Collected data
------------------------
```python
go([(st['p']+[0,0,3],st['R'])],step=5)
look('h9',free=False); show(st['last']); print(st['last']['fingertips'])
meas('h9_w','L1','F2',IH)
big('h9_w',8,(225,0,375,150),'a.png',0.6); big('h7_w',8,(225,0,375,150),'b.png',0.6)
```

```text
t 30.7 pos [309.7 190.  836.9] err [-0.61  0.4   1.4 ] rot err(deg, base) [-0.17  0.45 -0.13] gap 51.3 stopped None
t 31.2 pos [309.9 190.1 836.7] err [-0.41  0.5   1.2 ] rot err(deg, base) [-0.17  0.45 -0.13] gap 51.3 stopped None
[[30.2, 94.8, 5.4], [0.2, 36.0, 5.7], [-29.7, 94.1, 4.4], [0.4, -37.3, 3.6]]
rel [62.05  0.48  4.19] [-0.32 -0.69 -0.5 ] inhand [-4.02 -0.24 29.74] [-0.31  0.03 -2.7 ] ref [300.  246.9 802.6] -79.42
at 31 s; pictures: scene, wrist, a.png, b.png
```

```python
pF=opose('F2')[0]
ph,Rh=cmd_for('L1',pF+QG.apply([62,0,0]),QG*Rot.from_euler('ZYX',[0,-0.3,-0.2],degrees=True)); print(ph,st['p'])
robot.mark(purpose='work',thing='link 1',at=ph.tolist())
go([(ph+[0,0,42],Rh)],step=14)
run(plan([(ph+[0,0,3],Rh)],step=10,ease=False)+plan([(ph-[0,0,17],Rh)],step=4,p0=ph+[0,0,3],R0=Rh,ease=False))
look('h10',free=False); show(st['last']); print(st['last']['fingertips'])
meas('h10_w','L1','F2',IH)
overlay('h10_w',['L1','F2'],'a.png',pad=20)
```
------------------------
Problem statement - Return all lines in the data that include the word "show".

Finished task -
look('h9',free=False); show(st['last']); print(st['last']['fingertips'])
look('h10',free=False); show(st['last']); print(st['last']['fingertips'])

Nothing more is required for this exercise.